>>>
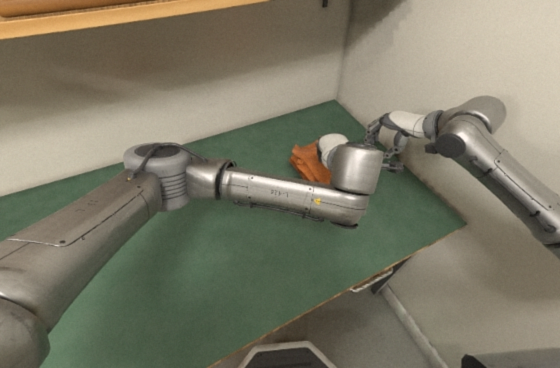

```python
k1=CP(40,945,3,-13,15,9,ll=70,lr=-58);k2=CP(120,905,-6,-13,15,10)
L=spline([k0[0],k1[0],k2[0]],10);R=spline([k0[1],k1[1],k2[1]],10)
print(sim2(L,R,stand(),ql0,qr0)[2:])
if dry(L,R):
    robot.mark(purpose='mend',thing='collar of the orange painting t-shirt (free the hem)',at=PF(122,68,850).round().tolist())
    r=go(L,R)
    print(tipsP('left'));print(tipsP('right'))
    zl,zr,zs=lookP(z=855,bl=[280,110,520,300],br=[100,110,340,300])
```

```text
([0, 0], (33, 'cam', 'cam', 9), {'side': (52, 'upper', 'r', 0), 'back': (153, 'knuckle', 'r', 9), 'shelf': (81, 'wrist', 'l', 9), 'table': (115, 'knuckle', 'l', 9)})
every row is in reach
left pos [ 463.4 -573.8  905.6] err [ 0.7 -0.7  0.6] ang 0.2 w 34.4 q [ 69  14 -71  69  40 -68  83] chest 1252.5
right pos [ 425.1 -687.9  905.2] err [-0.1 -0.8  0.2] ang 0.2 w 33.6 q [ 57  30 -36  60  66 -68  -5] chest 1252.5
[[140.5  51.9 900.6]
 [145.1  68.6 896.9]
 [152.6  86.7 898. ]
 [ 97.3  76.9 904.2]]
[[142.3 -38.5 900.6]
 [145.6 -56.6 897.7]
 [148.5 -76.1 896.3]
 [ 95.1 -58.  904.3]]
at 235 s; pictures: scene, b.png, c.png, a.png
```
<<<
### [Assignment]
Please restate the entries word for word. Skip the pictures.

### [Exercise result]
```python
k1=CP(40,945,3,-13,15,9,ll=70,lr=-58);k2=CP(120,905,-6,-13,15,10)
L=spline([k0[0],k1[0],k2[0]],10);R=spline([k0[1],k1[1],k2[1]],10)
print(sim2(L,R,stand(),ql0,qr0)[2:])
if dry(L,R):
    robot.mark(purpose='mend',thing='collar of the orange painting t-shirt (free the hem)',at=PF(122,68,850).round().tolist())
    r=go(L,R)
    print(tipsP('left'));print(tipsP('right'))
    zl,zr,zs=lookP(z=855,bl=[280,110,520,300],br=[100,110,340,300])
```

```text
([0, 0], (33, 'cam', 'cam', 9), {'side': (52, 'upper', 'r', 0), 'back': (153, 'knuckle', 'r', 9), 'shelf': (81, 'wrist', 'l', 9), 'table': (115, 'knuckle', 'l', 9)})
every row is in reach
left pos [ 463.4 -573.8  905.6] err [ 0.7 -0.7  0.6] ang 0.2 w 34.4 q [ 69  14 -71  69  40 -68  83] chest 1252.5
right pos [ 425.1 -687.9  905.2] err [-0.1 -0.8  0.2] ang 0.2 w 33.6 q [ 57  30 -36  60  66 -68  -5] chest 1252.5
[[140.5  51.9 900.6]
 [145.1  68.6 896.9]
 [152.6  86.7 898. ]
 [ 97.3  76.9 904.2]]
[[142.3 -38.5 900.6]
 [145.6 -56.6 897.7]
 [148.5 -76.1 896.3]
 [ 95.1 -58.  904.3]]
at 235 s; pictures: scene, b.png, c.png, a.png
```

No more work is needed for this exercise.